The 'Epicenter' Of Dune 2 Lies In Its Human Relationships, Says Director Denis Villeneuve
We're fast approaching the release of "Dune: Part Two," the follow-up to Denis Villeneuve's epic adaptation of the seminal novel by Frank Herbert. The first film was a fantastic adaptation that captured Herbert's sociopolitical intrigue, intricate lore, and complex characters, while giving the story a unique visual style that didn't pull from any of the previous adaptations.
With how expansive the story of "Dune" is, balancing the big picture with smaller character stories isn't easy, as we deal with a narrative that spans tens of thousands of years across the entire galaxy along with the small and personal story of a young man coming to terms with his destiny. In "Part One," we saw Timothée Chalamet's Paul Atreides lose his father, his station, and his home. Now, "Dune: Part Two" promises Paul will fulfill his destiny as he becomes a part of the Fremen and his revenge plan slowly takes form.
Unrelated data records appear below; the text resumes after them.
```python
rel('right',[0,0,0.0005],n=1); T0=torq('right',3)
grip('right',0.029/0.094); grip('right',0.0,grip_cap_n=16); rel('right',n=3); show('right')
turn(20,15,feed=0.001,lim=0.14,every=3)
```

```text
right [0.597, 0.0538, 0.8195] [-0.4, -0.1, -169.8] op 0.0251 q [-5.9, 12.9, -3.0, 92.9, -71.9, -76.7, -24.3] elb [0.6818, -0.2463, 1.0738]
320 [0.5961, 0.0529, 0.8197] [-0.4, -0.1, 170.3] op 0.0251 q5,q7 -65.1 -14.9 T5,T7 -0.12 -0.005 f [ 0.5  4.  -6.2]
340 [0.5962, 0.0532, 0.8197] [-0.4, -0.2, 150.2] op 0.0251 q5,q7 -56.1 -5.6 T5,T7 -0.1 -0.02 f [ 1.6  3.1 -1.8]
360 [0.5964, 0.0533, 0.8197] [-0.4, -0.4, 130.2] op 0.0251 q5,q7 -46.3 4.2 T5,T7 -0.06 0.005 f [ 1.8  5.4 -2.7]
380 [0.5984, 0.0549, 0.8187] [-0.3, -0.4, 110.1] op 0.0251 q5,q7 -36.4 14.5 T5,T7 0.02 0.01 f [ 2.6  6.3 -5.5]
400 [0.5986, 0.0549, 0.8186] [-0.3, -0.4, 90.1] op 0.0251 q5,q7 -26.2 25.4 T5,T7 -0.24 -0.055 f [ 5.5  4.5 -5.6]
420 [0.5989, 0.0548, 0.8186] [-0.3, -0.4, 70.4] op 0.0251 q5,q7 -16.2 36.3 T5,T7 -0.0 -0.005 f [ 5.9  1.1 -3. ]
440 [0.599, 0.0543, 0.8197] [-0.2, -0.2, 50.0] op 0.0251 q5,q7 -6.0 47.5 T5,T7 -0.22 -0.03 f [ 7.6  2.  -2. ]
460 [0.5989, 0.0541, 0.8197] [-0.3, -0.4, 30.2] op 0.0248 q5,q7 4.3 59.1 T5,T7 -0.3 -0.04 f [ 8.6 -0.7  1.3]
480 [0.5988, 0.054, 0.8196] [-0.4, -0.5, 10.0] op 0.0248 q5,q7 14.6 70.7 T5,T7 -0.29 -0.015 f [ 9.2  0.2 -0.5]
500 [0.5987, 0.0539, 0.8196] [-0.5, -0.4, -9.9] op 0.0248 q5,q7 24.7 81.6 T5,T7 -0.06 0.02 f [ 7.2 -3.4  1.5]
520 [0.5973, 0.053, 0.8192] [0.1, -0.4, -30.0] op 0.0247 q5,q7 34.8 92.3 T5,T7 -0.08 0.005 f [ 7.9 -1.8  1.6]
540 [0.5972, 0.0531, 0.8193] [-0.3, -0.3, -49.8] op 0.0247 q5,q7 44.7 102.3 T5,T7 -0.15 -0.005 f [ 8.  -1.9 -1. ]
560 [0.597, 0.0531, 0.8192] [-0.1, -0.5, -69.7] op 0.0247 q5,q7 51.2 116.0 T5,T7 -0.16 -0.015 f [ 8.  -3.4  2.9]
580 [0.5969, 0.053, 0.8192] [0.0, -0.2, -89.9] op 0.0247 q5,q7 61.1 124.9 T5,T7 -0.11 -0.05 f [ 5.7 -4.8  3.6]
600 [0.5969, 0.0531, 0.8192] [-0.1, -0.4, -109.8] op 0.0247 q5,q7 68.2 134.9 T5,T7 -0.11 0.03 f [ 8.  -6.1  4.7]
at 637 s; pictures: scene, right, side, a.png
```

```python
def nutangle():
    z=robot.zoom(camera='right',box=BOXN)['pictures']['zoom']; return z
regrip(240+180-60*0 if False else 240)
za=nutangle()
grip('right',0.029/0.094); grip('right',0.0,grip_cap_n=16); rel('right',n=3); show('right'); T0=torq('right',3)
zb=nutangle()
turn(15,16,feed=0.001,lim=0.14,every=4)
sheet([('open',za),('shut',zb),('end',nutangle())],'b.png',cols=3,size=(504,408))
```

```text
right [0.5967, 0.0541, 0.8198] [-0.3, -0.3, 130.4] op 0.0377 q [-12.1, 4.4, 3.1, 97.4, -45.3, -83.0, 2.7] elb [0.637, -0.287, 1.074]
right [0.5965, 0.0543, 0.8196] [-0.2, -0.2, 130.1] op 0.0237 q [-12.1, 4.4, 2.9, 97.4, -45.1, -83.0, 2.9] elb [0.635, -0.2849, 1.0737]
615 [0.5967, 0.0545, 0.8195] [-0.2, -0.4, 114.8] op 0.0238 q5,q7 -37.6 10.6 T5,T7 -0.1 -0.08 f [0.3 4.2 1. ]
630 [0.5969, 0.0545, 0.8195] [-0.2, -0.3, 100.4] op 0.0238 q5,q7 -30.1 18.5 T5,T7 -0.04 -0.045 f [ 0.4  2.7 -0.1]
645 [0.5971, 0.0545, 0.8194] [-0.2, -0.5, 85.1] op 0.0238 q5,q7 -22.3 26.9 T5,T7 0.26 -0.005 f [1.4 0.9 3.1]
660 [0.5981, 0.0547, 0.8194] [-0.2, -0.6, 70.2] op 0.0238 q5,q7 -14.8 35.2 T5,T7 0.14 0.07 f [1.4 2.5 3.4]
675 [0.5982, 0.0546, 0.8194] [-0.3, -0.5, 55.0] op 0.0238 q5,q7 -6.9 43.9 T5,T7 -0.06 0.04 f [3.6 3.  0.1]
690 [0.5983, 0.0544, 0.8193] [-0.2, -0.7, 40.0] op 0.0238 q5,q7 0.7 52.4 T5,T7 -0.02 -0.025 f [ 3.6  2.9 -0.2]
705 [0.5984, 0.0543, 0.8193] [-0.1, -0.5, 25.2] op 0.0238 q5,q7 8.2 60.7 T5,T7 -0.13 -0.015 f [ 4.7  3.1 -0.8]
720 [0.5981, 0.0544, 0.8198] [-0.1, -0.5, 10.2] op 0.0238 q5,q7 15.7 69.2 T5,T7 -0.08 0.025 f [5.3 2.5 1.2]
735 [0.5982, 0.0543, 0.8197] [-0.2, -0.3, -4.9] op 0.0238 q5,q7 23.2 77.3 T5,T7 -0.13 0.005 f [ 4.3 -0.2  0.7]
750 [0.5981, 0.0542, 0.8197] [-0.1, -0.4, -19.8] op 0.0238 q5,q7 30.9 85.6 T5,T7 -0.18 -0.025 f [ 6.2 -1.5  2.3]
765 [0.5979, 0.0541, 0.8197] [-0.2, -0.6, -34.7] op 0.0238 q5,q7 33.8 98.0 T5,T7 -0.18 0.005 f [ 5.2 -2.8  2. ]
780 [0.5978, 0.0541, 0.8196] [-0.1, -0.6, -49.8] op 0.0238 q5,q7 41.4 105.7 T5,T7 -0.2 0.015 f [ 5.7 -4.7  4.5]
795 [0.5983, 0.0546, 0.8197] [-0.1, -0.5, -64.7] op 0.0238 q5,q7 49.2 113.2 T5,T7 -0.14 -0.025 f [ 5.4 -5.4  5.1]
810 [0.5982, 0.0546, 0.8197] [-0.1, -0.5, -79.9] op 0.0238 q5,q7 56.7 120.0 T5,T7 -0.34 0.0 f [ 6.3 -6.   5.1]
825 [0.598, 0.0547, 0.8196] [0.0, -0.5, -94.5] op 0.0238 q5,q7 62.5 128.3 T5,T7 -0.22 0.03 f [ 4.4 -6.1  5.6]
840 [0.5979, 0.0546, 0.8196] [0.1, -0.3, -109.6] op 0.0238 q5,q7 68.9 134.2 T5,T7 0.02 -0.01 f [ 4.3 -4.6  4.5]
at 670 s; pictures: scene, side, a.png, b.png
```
During CinemaCon, Villeneuve the footage shown to audiences depicted "Dune: Part Two as an "action-packed, epic war movie." But such a scale risks losing the intimate and more personal moments that made the first film so compelling. The solution, as Villeneuve tells Vanity Fair, was to focus on Paul and Zendaya's Chani. Their relationship is the "epicenter" of the story of the film. "I wanted to make a very human movie, very close to the characters, despite the scope of the film," the director said. "If we don't capture that [relationship between the two characters], if we don't have that onscreen, there's no movie."
Clumsy romance amidst an interplanetary war
One common complaint of Villeneuve's "Dune" is that it leaves out some of the intricate politics that made Herbert's novel so unique. While the film does portray the complicated political relationships and powers in the story, it doesn't hit you over the head with information, instead letting all that stuff brew in the background until it boils and affects Paul. For "Dune: Part Two," it seems Villeneuve is doubling down on this approach.
Chalamet told Vanity Fair that, despite the complex geopolitics of the Dune, at the center of the story "there's this relationship where Chani sort of becomes a moral compass." While Paul's prophesied messianic role as the Kwisatz Haderach is huge and abstract, Chani is the "humanizing, grounding force" that counterbalances that.
So it seems outside of the big battles and Austin Butler's new, rocking role, a big focus for the new film is the courtship of Paul and Chani, which proved to be easier said than done. As Zendaya explains, in order to convey that Paul and Chani come from vastly different planets, clumsiness was key. "Awkward and uncomfortable — there's all those things," she said. "It was interesting finding these tender moments in such turmoil and chaos. These characters are just young people forced into really, really intense circumstances."
As for how this reconciles with Chalamet's description of the relationship between Paul and Chani as a brother-sister bond, that remains to be seen.
"Dune: Part Two" hits theaters November 3, 2023.